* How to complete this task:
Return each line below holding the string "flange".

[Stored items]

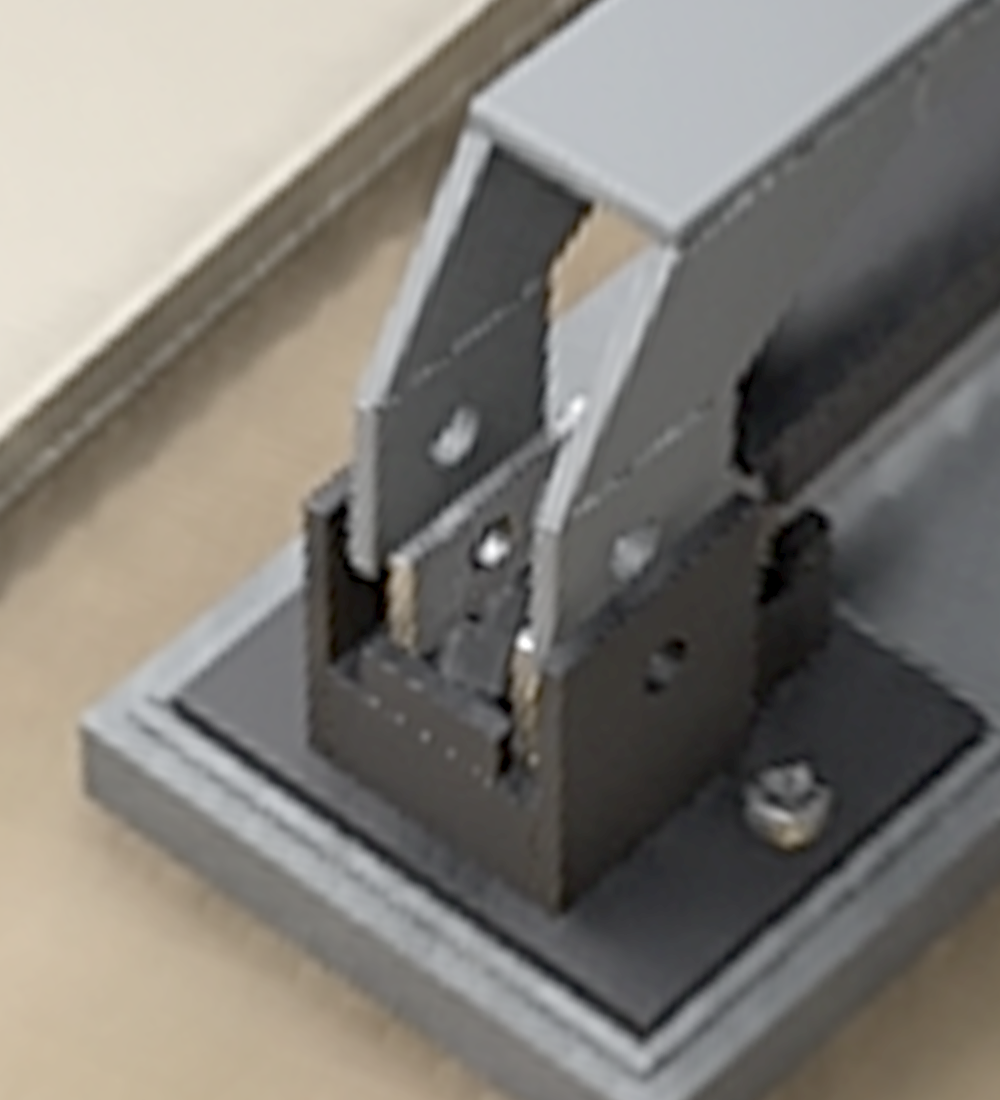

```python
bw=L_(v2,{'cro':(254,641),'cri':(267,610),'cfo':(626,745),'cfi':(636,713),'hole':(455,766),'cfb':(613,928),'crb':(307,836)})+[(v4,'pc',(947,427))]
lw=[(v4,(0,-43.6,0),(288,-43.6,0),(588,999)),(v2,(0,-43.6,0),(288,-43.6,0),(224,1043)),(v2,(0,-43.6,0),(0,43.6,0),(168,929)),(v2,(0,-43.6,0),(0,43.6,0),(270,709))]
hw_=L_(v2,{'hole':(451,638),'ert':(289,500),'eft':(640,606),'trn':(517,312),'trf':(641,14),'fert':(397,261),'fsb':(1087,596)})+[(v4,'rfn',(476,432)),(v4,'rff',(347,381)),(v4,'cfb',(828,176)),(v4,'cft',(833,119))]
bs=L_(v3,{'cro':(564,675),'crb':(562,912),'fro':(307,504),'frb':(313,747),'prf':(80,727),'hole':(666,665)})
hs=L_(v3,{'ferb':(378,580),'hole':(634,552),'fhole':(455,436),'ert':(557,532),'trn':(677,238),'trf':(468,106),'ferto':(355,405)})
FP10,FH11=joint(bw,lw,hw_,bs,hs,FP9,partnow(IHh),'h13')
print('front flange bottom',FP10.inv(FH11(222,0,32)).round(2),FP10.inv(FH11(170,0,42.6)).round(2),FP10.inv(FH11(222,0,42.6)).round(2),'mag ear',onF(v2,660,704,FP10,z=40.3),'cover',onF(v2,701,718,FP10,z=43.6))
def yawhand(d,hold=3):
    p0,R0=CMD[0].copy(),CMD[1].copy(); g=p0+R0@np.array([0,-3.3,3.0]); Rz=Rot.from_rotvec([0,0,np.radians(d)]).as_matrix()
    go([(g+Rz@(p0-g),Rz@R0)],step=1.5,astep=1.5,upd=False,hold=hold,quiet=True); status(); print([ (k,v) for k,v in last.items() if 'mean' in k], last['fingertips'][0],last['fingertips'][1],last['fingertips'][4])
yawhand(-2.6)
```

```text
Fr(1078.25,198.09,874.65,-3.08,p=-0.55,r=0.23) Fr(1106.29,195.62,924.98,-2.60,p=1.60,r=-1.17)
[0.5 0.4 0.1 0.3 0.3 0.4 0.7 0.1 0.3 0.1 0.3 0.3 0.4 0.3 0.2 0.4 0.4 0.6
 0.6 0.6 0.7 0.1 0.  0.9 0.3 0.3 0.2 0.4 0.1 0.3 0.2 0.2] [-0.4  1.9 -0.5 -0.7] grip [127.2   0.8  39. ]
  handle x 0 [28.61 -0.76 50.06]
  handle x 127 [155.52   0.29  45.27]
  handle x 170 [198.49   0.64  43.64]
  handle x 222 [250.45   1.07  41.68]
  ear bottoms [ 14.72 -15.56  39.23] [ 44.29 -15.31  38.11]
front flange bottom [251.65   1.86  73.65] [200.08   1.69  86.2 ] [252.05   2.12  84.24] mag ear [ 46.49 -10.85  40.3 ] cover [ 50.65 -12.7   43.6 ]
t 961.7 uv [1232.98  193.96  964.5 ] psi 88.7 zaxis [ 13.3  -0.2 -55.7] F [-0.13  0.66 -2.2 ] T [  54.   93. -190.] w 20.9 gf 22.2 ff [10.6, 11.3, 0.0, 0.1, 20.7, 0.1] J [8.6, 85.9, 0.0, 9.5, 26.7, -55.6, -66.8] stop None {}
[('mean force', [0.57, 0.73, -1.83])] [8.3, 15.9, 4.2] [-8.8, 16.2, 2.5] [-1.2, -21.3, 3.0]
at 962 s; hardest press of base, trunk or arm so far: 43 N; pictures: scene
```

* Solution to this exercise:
print('front flange bottom',FP10.inv(FH11(222,0,32)).round(2),FP10.inv(FH11(170,0,42.6)).round(2),FP10.inv(FH11(222,0,42.6)).round(2),'mag ear',onF(v2,660,704,FP10,z=40.3),'cover',onF(v2,701,718,FP10,z=43.6))
front flange bottom [251.65   1.86  73.65] [200.08   1.69  86.2 ] [252.05   2.12  84.24] mag ear [ 46.49 -10.85  40.3 ] cover [ 50.65 -12.7   43.6 ]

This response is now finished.